The policy lists examples of how companies collect user data and then use that information to tailor their marketing activities to focus on particular individuals with specific products.

"Companies with maximum access to data about consumers stand to make windfall profits from leveraging this through targeted advertising and product development," the draft says. "Going further, data generated by activity in one area can provide a competitive edge for a new business in another area. Further, algorithms can mine a vast amount of unstructured data generated from diverse sources, including the Internet of Things (IoT), for identifying trends and patterns which have considerable commercial value."

The draft lays out the bottomline: "Access to data has emerged as a main determinant of success of an enterprise in the digital economy."

But not everyone is pleased with the draft policy. Vivan Sharan, partner at Koan Advisory, a consultancy that works with several foreign technology companies that are operating in India, says the policy does "a poor job" at understanding what drives innovation and value in the digital world.

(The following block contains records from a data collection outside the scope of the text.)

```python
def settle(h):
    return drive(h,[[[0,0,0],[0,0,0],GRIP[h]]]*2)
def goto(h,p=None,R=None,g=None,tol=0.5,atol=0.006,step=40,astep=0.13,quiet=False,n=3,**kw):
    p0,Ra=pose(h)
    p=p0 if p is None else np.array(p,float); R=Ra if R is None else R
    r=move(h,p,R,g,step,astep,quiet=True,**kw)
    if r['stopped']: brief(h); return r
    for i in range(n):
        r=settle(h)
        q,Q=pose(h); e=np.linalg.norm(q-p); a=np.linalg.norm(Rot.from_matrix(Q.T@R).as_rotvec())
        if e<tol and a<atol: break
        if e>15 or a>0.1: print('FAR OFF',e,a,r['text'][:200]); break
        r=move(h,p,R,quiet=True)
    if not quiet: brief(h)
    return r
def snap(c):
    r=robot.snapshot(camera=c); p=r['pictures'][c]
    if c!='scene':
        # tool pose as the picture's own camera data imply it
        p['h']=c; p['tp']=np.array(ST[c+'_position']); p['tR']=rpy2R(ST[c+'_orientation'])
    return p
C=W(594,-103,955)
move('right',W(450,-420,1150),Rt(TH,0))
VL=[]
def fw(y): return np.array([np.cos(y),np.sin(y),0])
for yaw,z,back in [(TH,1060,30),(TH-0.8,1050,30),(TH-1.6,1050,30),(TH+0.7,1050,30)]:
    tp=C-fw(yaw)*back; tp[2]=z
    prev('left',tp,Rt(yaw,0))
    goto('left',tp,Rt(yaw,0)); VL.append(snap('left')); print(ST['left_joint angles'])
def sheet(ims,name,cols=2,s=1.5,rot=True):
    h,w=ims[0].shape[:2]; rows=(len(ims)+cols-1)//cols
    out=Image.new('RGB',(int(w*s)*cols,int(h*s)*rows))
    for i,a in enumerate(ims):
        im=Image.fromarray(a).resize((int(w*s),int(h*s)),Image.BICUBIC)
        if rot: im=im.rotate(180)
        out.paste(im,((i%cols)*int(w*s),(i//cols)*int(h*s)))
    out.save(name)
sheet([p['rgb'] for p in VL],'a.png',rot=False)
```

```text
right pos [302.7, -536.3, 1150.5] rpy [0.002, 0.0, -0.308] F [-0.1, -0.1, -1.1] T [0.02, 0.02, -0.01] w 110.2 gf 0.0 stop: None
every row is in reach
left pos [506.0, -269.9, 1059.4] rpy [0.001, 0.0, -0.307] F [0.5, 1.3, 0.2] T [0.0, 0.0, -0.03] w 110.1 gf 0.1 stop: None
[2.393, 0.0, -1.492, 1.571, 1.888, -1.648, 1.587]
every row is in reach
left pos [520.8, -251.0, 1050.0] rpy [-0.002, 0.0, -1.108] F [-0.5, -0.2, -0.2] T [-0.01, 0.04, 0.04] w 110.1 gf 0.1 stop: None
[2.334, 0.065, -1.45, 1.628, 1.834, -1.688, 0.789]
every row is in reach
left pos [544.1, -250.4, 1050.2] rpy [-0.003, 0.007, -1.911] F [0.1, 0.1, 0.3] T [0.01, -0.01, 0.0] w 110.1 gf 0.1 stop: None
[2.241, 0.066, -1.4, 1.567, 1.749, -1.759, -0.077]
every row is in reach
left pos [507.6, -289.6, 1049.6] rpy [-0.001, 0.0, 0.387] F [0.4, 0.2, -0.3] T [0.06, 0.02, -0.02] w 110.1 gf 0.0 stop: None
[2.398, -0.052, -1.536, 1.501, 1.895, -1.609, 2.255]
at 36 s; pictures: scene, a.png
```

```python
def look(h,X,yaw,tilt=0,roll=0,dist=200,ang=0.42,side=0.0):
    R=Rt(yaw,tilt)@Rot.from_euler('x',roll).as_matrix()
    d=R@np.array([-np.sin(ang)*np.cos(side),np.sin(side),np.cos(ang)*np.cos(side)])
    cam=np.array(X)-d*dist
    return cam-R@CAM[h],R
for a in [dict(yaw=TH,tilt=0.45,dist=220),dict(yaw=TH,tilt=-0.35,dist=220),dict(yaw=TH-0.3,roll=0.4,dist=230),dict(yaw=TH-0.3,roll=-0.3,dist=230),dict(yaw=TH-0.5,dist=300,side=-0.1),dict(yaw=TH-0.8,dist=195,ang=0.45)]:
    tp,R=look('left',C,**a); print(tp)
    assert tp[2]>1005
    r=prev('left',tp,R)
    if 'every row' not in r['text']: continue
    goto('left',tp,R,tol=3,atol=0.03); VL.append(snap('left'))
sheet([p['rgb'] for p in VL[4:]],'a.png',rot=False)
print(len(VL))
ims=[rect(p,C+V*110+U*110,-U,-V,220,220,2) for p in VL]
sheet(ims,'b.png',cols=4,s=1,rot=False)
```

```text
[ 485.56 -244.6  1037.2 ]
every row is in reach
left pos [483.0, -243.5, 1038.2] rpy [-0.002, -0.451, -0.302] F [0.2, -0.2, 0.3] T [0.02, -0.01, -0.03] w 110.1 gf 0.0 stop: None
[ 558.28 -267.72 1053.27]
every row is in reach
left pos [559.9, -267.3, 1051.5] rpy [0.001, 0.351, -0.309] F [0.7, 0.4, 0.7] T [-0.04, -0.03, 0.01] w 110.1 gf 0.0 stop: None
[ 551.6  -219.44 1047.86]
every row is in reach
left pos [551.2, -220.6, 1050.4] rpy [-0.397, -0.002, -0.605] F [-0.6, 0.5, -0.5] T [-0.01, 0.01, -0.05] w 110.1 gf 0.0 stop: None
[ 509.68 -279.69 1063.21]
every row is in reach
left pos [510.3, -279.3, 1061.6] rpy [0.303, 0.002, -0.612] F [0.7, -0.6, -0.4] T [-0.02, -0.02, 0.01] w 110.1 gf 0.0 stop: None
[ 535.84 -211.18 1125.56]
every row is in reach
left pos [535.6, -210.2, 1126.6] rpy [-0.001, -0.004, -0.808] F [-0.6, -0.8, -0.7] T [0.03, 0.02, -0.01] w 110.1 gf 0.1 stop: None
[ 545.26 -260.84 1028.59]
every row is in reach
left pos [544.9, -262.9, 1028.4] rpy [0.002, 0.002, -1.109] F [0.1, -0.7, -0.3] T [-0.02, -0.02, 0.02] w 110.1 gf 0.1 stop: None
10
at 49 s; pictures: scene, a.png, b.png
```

"Innovation stems from the provision of incentives, the basic premise of the many intellectual property frameworks," he says. "If the state takes away such incentives by labeling itself the self-declared ‘trustee’ of all data generated domestically, which seems to be a central premise of the draft policy, it does no service to the growth of a digital India."

Consider for instance, he adds, if Indian startups are forced to share proprietary data sets and source-codes with larger domestic competitors under the guise of unfettered access, "what would be the incentive of a small business to get involved in a data-driven business in the first place...? What are the safeguards in place for any business to survive such future state-interventions?"

The draft is open for comments from the public till early March.